After featuring the film that gave Stanley Baker his first break (The Cruel Sea) and one he produced and starred in once established (Robbery), this week I suggest that you take a look at the thrilling film that made him a star in 1957: Hell Drivers.

The plot is agreeably simple. Baker plays Tom Yately, a tough but moral ex-con trying to go straight. He takes a job at a trucking firm managed by a ruthless boss (William Hartnell, who effectively plays the villain here, albeit of a different type than in Brighton Rock). The business would give OSHA a coronary. The truckers are assigned to ship gravel from a mine to a worksite many times a day, getting paid more money the more trips they make. They respond by driving like maniacs, at significant risk to themselves and others.
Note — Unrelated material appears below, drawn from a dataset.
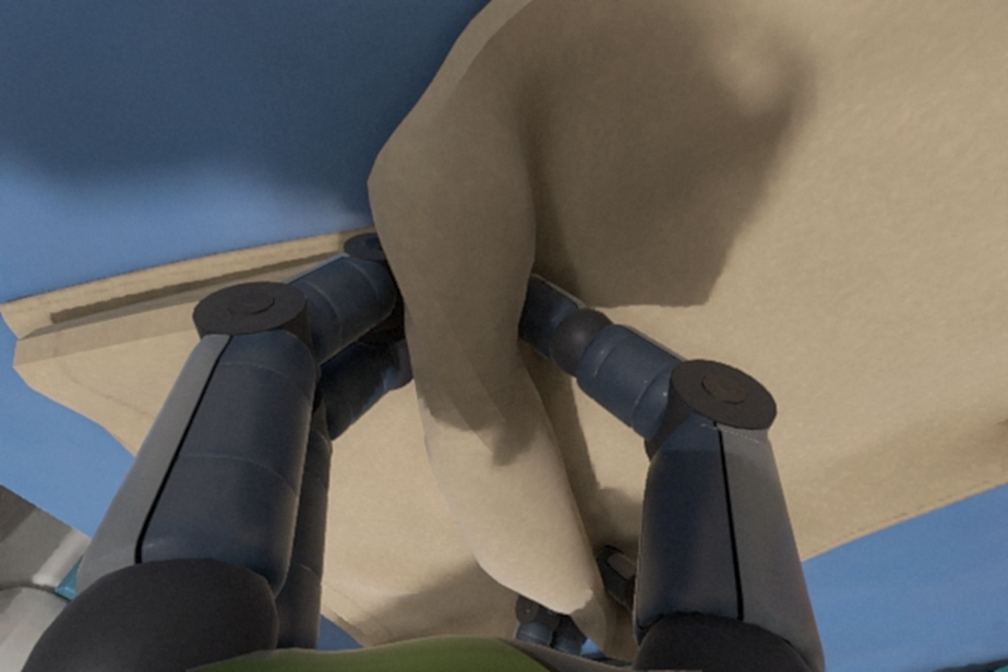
And they all compete to topple the domineering, violent and reckless “Red” (Patrick McGoohan) as the top driver of the crew. Meanwhile, Tom befriends a kindly, devout Italian driver named Gino (a spot on Herbert Lom) whose girlfriend (Peggy Cummins) begins to put the moves on him.
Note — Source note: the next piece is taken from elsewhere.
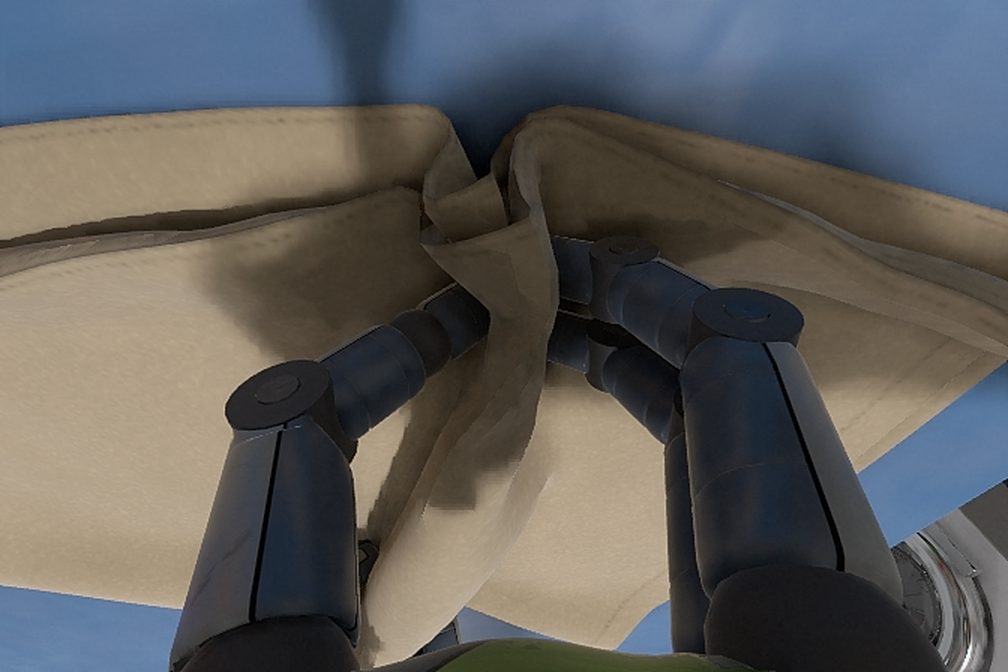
The driving scenes in this movie are thrillingly shot by the justly revered Geoffrey Unsworth (For another example of his prowess with a camera, see my review of Unman, Wittering and Zigo). This includes the ultimate driving test from hell for Tom Yatley, in which he is accompanied by a perfectly droll Wilfrid Lawson as the firm’s mechanic. The final confrontation of the film, as Red and Tom have a trucking duel in an abandoned quarry, is particularly well-done and highly satisfying.

Blacklisted writer-director Cy Endfield specialised in male-dominated, melodramatic films, and this is one of his best (He and Baker worked together many times, most famously in the epic Zulu). Other than McGoohan, who is disappointingly one-note here (he got much better later in his career), the men in the cast deliver solid performances.

But the one woman with a big part nearly steals the show. Welsh actress Peggy Cummins, whose disappointingly bland performance in another 1957 film I have commented on here, deserves special mention for being back in top form in Hell Drivers. As in Gun Crazy, she nails the part of the the edgy girl who has fire and sex appeal.

In addition to being entertaining and exciting in its own right, Hell Drivers is fun for fans of British science fiction and spy movies. That’s because it includes a future Dr. Who (Hartnoll), UNCLE agent Illya Kuryakin (David McCallum), Prisoner Number 6 (McGoohan), British Secret Service Agent 007 (Sean Connery) and a fellow who turned down the chance to play James Bond (Baker).

Comments

  1. Herschel says

    I like this film, but there’s something weirdly ridiculous about it. It’s like, these people couldn’t really have taken this business -driving truckloads of gravel — so seriously in the real world. Totally worth a watch, though.

    Also in the cast: Alfie Bass, who went on to play Mr Goldberg in “Are You Being Served?”.